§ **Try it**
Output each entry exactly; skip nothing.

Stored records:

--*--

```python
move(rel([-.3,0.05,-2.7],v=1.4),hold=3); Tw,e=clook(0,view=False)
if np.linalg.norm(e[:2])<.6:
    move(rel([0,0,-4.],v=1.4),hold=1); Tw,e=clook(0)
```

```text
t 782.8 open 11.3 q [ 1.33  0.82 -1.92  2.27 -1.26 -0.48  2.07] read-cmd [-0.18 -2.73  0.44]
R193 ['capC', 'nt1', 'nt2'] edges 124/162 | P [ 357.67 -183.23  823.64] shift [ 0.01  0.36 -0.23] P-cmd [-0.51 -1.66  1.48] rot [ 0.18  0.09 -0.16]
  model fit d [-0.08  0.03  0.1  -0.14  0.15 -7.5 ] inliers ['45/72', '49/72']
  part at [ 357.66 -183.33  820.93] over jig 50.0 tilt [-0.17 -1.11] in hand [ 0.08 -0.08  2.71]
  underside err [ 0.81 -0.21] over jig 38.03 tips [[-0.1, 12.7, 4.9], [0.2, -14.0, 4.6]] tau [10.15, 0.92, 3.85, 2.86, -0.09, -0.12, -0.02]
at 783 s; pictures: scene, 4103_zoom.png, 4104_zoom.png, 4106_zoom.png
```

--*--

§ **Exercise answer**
```python
move(rel([-.3,0.05,-2.7],v=1.4),hold=3); Tw,e=clook(0,view=False)
if np.linalg.norm(e[:2])<.6:
    move(rel([0,0,-4.],v=1.4),hold=1); Tw,e=clook(0)
```

```text
t 782.8 open 11.3 q [ 1.33  0.82 -1.92  2.27 -1.26 -0.48  2.07] read-cmd [-0.18 -2.73  0.44]
R193 ['capC', 'nt1', 'nt2'] edges 124/162 | P [ 357.67 -183.23  823.64] shift [ 0.01  0.36 -0.23] P-cmd [-0.51 -1.66  1.48] rot [ 0.18  0.09 -0.16]
  model fit d [-0.08  0.03  0.1  -0.14  0.15 -7.5 ] inliers ['45/72', '49/72']
  part at [ 357.66 -183.33  820.93] over jig 50.0 tilt [-0.17 -1.11] in hand [ 0.08 -0.08  2.71]
  underside err [ 0.81 -0.21] over jig 38.03 tips [[-0.1, 12.7, 4.9], [0.2, -14.0, 4.6]] tau [10.15, 0.92, 3.85, 2.86, -0.09, -0.12, -0.02]
at 783 s; pictures: scene, 4103_zoom.png, 4104_zoom.png, 4106_zoom.png
```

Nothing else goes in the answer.